つまり、手延べ干しめんに関していえば、そうめんとひやむぎは法律上の違いはなくなったということだ。とはいえ一般的に販売されている商品を見ると、ひやむぎの方がそうめんより太いものが大半だが。

また、揖保乃糸では「手延べそうめん」と「手延べひやむぎ」の両方を販売しているが、太さのほかに、原材料の小麦粉も違う。

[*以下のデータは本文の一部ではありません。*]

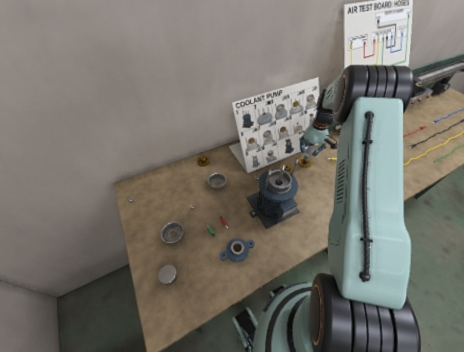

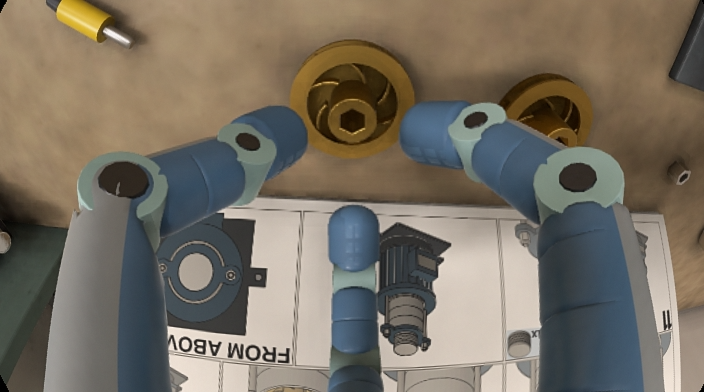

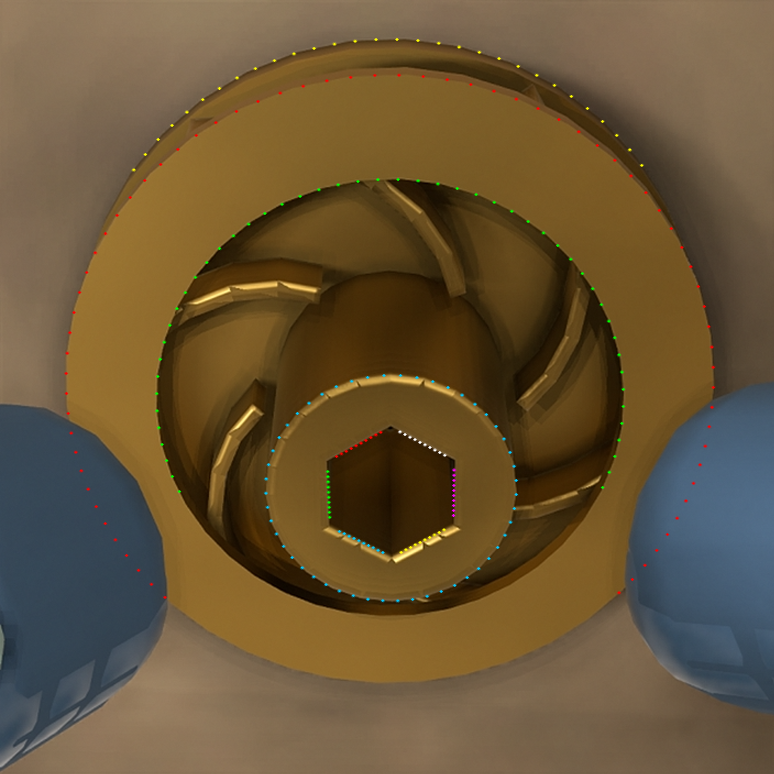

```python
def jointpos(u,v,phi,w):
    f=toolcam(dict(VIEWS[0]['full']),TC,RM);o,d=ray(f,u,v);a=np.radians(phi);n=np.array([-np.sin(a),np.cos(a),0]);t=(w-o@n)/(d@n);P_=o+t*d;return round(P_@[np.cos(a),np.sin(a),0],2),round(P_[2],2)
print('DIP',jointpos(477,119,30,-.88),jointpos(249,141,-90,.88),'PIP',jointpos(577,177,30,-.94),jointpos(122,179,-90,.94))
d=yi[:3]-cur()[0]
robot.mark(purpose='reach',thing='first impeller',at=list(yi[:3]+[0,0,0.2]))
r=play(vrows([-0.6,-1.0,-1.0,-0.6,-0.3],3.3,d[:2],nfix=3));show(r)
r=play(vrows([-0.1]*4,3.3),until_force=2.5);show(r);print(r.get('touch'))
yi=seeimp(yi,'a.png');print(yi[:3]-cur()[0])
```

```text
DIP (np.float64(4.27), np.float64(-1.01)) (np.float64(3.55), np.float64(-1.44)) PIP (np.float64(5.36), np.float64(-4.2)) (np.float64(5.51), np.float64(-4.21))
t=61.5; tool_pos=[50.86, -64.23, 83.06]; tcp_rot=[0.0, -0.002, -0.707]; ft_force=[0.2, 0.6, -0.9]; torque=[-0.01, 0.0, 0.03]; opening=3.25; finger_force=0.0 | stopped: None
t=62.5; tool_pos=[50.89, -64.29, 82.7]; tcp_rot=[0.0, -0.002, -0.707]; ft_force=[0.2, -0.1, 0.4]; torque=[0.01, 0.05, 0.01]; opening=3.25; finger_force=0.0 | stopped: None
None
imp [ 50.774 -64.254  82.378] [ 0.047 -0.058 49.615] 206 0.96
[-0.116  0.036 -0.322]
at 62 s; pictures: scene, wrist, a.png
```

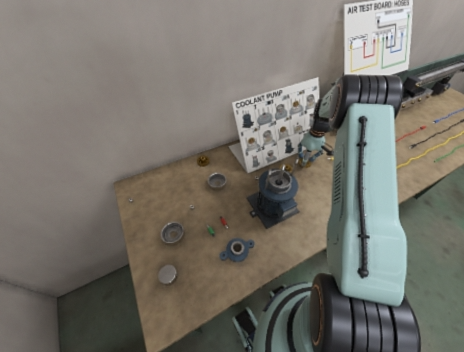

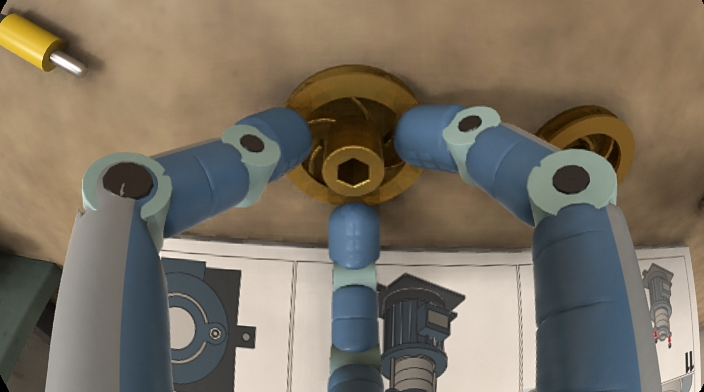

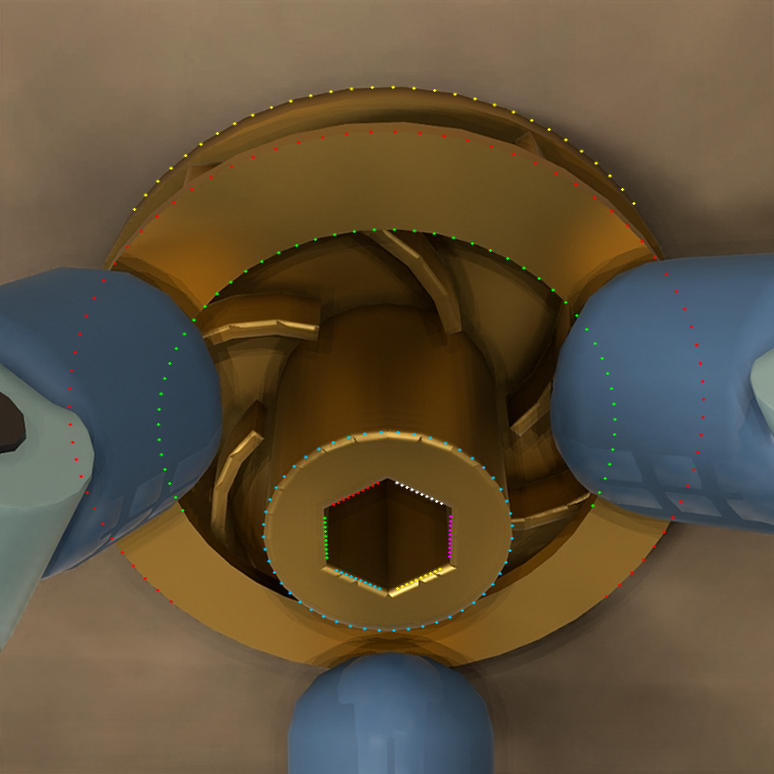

「そうめんは喉ごし・麺のコシを大事にした小麦粉を使用し、ひやむぎは歯ごたえ、特にモチモチ感やソフト感を重要視した小麦粉を使用しております」
そうめんには小麦粉の質や原材料や麺の細さ、製造時期などの違いによって、いくつかの等級があり、帯の色で区別できるようになっている。一番メジャーなのは赤い帯の「上級」。

似ているようでやっぱり違う、そうめんとひやむぎ。
あなたはどちらがお好みですか?
(古屋江美子)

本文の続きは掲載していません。